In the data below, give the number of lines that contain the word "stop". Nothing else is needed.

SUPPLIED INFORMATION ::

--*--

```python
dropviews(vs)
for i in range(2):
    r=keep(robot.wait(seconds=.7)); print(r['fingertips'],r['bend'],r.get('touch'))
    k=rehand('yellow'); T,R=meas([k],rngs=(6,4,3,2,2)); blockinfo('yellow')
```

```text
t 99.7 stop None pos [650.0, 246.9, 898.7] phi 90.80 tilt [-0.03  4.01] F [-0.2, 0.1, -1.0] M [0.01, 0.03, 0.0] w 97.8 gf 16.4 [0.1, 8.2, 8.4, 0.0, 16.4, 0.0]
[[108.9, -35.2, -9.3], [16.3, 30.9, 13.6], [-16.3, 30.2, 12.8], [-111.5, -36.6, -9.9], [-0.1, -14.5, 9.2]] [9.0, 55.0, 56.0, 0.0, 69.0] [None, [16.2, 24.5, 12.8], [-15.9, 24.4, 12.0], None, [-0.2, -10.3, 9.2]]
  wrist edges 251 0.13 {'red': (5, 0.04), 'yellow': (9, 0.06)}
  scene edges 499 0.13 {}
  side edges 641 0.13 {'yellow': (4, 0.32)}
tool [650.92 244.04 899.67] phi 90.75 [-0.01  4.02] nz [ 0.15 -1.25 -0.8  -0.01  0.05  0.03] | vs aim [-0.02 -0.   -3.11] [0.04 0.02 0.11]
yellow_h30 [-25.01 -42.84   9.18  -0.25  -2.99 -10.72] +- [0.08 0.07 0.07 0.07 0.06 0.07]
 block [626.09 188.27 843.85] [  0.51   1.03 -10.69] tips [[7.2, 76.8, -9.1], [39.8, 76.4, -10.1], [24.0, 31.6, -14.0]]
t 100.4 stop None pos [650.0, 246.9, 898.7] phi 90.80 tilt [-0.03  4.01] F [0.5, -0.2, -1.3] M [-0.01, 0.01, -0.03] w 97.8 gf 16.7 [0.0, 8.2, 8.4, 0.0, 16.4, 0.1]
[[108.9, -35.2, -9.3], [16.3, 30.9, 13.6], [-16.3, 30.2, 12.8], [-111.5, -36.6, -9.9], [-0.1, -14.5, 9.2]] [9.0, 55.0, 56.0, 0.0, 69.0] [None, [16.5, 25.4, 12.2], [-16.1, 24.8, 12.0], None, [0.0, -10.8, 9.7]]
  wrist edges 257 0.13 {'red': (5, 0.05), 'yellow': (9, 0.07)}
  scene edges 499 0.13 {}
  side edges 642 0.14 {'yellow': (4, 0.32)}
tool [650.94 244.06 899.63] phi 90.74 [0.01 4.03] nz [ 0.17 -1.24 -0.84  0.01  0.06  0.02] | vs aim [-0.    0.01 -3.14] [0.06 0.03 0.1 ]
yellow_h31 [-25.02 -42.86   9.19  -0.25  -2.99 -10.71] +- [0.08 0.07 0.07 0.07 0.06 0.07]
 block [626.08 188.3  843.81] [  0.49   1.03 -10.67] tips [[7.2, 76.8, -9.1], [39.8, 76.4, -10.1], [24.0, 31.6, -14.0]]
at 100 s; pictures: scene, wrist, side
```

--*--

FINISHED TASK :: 2